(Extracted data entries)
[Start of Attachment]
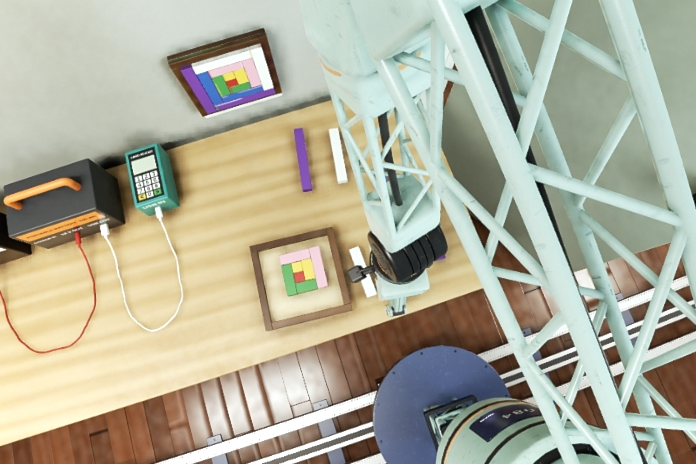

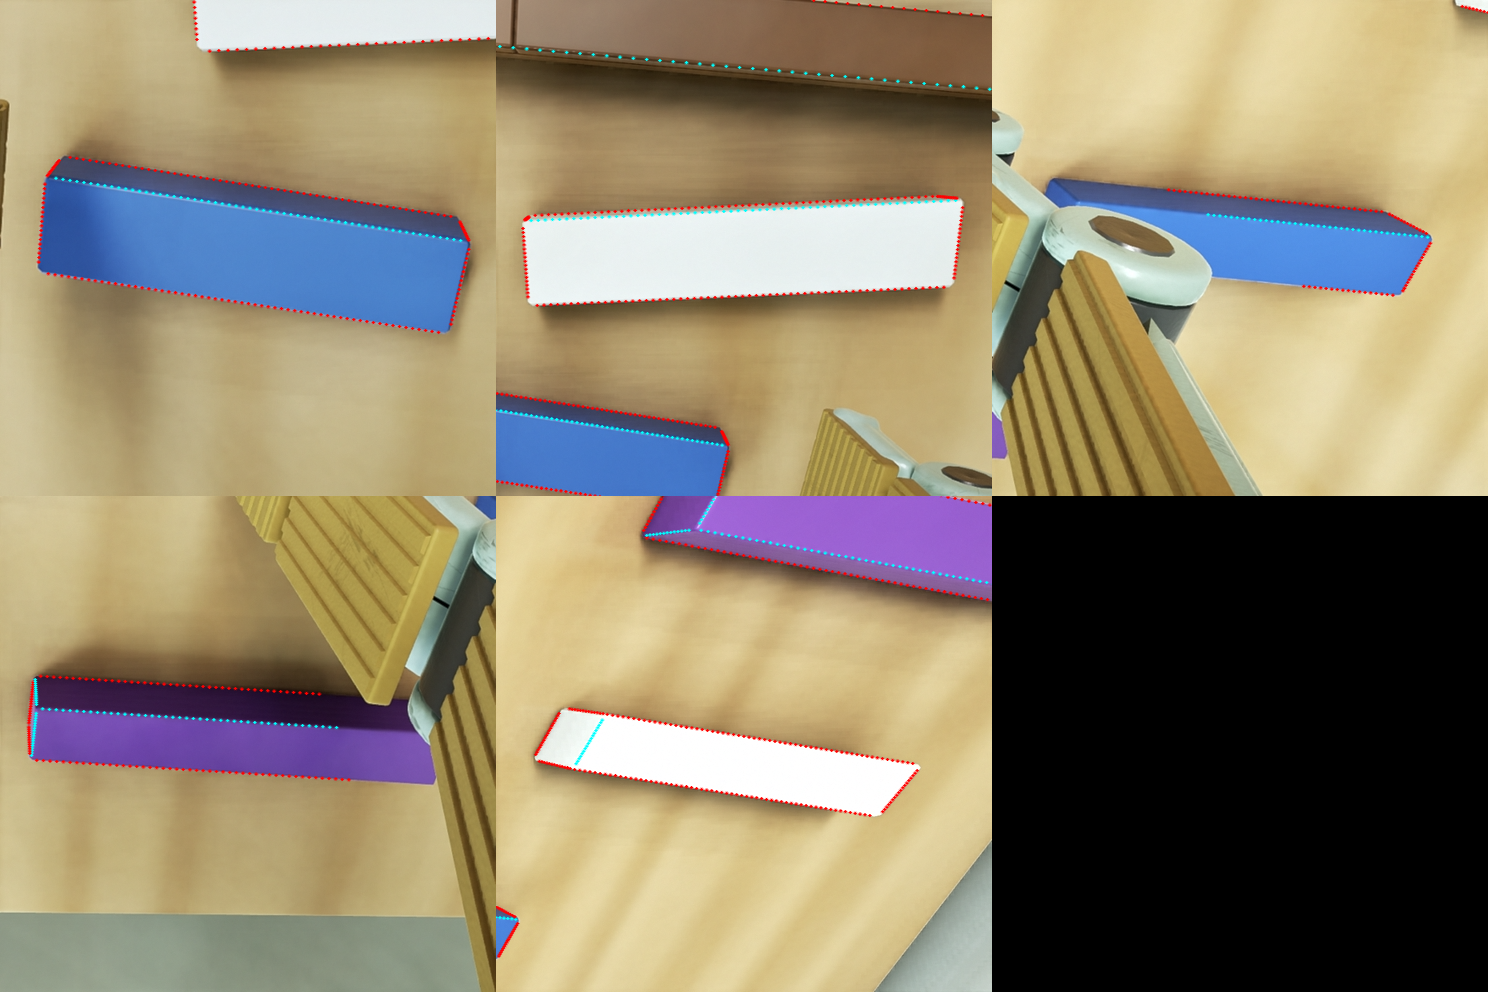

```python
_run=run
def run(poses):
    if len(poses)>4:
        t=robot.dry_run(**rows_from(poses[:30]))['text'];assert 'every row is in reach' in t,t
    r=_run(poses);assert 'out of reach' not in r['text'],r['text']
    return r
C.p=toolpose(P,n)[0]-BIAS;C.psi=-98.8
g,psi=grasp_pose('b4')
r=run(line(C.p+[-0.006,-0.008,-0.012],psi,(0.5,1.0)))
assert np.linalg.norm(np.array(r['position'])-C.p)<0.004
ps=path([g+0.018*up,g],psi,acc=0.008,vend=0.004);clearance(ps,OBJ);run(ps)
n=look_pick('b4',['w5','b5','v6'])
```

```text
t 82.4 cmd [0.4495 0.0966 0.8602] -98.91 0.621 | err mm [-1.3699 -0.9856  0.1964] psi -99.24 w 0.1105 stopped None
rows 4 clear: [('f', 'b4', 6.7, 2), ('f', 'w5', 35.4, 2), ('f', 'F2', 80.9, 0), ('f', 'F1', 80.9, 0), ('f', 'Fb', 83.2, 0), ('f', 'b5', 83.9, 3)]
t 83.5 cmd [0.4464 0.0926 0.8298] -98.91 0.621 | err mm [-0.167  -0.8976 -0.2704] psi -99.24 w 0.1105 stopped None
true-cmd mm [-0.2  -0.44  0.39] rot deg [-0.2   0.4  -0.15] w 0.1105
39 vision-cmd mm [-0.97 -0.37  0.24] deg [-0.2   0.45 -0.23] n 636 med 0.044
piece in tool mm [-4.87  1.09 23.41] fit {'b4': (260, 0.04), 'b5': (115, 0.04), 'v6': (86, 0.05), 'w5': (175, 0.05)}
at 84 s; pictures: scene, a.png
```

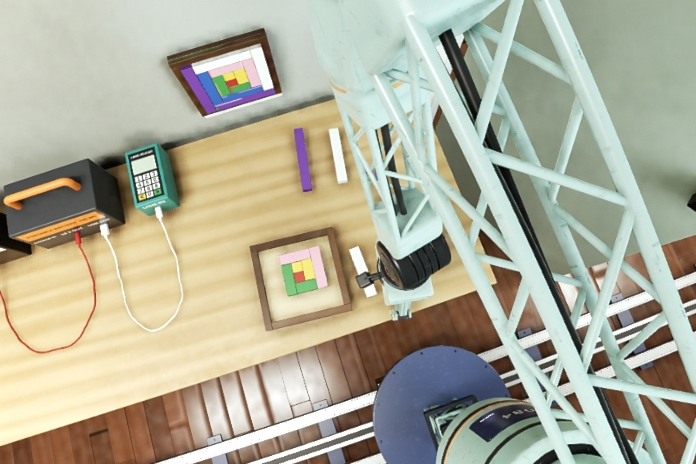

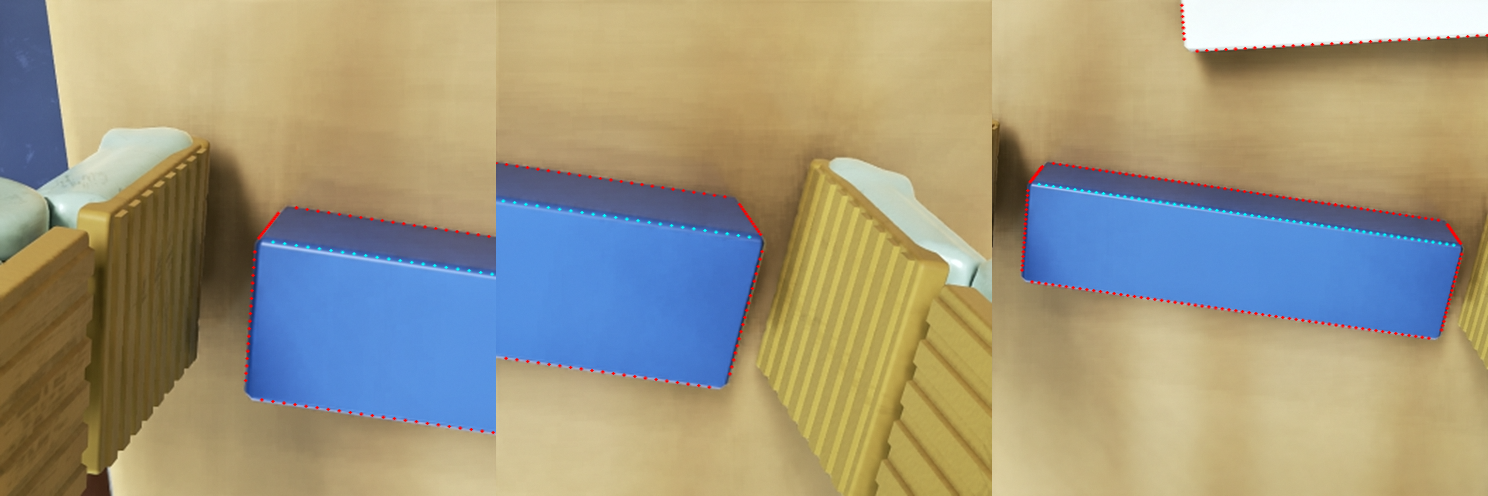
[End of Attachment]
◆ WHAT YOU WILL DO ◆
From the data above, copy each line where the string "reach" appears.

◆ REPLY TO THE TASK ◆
        t=robot.dry_run(**rows_from(poses[:30]))['text'];assert 'every row is in reach' in t,t
    r=_run(poses);assert 'out of reach' not in r['text'],r['text']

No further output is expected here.